Significant improvement in U.S. economic data.

Positive economic data in the U.S. indicate an increase in growth, in spite of the tax raise at the beginning of the year and the fear of the automatic cuts entering into force early March.

U.S. February Jobs Report was surprisingly good. U.S. employment data (Non-Farm Payroll) showed a net increase of about 236,000 jobs during February, transcending an estimation of only 165,000.

Monthly recruitment rate for the last two months was revised downward by 15,000, however the three months average was higher than Q3 and Q2 of 2012 respectively, standing at about 191,000 jobs.

We mention that in Q1 2012, monthly recruitment was a 262,000 average, so it is not yet certain if this is indeed a long-term change of trend.

Unemployment dropped to a level of 7.7%, its lowest level in the last four years.

Significant improvement in U.S. economic data.

Significant improvement in U.S. economic data.

More in February, the ISM Non-manufacturing index rose to a 12-month high.

The index ascended to 56.0 versus an expected 55.0 and a level of 55.2 in January, serving as further evidence for the rise in U.S. economic activity.

We mention that a fine increase was recorded in the corresponding manufacturing sector index.
Negatively, we mention a widening in U.S. trade deficit to $44.4 billion, higher than last December’s $38.1 billion, and the expected $42.6 billion.
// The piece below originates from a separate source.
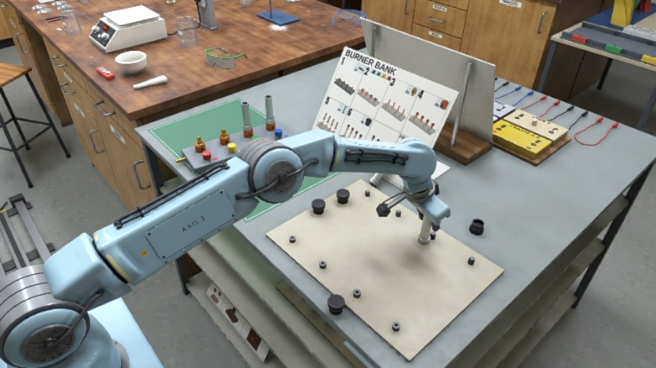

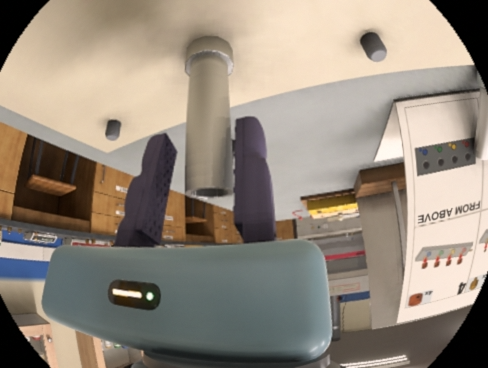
The relatively high trade deficit in January may have had a mild negative impact over the U.S. economy’s growth in the first quarter.

We further mention that exports in January dropped by a 1.2% Monthly rate.

Imports increased in January by a 1.8% Monthly rate, mostly due to an increase in oil import’s volume.

Regarding U.S. monetary policy:

Two weeks ago, the Fed’s chairman Bernanke expressed his support in the continuation of implementing the quantitative easing policy (QE3) of the fed.

This week, the Fed’s Vice’s Janet Yellen took a similar approach when she made a public statement about her support of the continuation of the quantitative easing program, and said “at present, I view the balance of risks as still calling for a highly accommodative monetary policy to support a stronger recovery and more-rapid growth in employment”.

On the efficacy of purchases, Yellen further elaborated on how she saw the Fed’s purchase programs as leading to a significant boost to both the housing market and auto sales.